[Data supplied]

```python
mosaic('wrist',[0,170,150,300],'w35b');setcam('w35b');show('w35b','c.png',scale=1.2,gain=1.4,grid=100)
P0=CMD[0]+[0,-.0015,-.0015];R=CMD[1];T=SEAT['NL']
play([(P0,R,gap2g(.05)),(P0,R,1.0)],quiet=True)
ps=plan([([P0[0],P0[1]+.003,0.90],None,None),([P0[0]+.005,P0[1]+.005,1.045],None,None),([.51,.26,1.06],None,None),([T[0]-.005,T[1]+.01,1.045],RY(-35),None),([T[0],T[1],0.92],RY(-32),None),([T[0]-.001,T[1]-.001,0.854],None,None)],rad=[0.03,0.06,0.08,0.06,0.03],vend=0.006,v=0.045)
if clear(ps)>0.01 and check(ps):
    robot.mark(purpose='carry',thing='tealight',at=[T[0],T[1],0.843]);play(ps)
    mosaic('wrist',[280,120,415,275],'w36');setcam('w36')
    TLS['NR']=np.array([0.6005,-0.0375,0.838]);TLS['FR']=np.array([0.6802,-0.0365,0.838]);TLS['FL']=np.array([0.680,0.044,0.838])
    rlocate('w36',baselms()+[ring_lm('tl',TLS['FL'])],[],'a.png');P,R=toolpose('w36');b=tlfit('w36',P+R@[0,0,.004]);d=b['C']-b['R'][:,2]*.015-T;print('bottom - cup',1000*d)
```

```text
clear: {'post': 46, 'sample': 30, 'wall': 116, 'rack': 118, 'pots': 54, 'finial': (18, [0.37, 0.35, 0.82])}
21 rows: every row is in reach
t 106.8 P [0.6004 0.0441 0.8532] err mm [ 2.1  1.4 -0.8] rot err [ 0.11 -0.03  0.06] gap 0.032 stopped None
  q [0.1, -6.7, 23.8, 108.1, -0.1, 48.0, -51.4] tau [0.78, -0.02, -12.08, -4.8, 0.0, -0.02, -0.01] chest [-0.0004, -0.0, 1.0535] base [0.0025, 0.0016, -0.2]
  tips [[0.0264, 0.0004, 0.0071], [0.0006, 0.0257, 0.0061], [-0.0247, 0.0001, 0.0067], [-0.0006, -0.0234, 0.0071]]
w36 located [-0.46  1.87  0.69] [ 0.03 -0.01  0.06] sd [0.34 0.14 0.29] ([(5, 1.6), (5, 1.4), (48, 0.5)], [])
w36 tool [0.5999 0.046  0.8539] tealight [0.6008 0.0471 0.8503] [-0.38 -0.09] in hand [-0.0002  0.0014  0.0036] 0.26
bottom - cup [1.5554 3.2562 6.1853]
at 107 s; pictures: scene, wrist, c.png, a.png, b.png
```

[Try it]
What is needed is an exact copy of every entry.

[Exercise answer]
```python
mosaic('wrist',[0,170,150,300],'w35b');setcam('w35b');show('w35b','c.png',scale=1.2,gain=1.4,grid=100)
P0=CMD[0]+[0,-.0015,-.0015];R=CMD[1];T=SEAT['NL']
play([(P0,R,gap2g(.05)),(P0,R,1.0)],quiet=True)
ps=plan([([P0[0],P0[1]+.003,0.90],None,None),([P0[0]+.005,P0[1]+.005,1.045],None,None),([.51,.26,1.06],None,None),([T[0]-.005,T[1]+.01,1.045],RY(-35),None),([T[0],T[1],0.92],RY(-32),None),([T[0]-.001,T[1]-.001,0.854],None,None)],rad=[0.03,0.06,0.08,0.06,0.03],vend=0.006,v=0.045)
if clear(ps)>0.01 and check(ps):
    robot.mark(purpose='carry',thing='tealight',at=[T[0],T[1],0.843]);play(ps)
    mosaic('wrist',[280,120,415,275],'w36');setcam('w36')
    TLS['NR']=np.array([0.6005,-0.0375,0.838]);TLS['FR']=np.array([0.6802,-0.0365,0.838]);TLS['FL']=np.array([0.680,0.044,0.838])
    rlocate('w36',baselms()+[ring_lm('tl',TLS['FL'])],[],'a.png');P,R=toolpose('w36');b=tlfit('w36',P+R@[0,0,.004]);d=b['C']-b['R'][:,2]*.015-T;print('bottom - cup',1000*d)
```

```text
clear: {'post': 46, 'sample': 30, 'wall': 116, 'rack': 118, 'pots': 54, 'finial': (18, [0.37, 0.35, 0.82])}
21 rows: every row is in reach
t 106.8 P [0.6004 0.0441 0.8532] err mm [ 2.1  1.4 -0.8] rot err [ 0.11 -0.03  0.06] gap 0.032 stopped None
  q [0.1, -6.7, 23.8, 108.1, -0.1, 48.0, -51.4] tau [0.78, -0.02, -12.08, -4.8, 0.0, -0.02, -0.01] chest [-0.0004, -0.0, 1.0535] base [0.0025, 0.0016, -0.2]
  tips [[0.0264, 0.0004, 0.0071], [0.0006, 0.0257, 0.0061], [-0.0247, 0.0001, 0.0067], [-0.0006, -0.0234, 0.0071]]
w36 located [-0.46  1.87  0.69] [ 0.03 -0.01  0.06] sd [0.34 0.14 0.29] ([(5, 1.6), (5, 1.4), (48, 0.5)], [])
w36 tool [0.5999 0.046  0.8539] tealight [0.6008 0.0471 0.8503] [-0.38 -0.09] in hand [-0.0002  0.0014  0.0036] 0.26
bottom - cup [1.5554 3.2562 6.1853]
at 107 s; pictures: scene, wrist, c.png, a.png, b.png
```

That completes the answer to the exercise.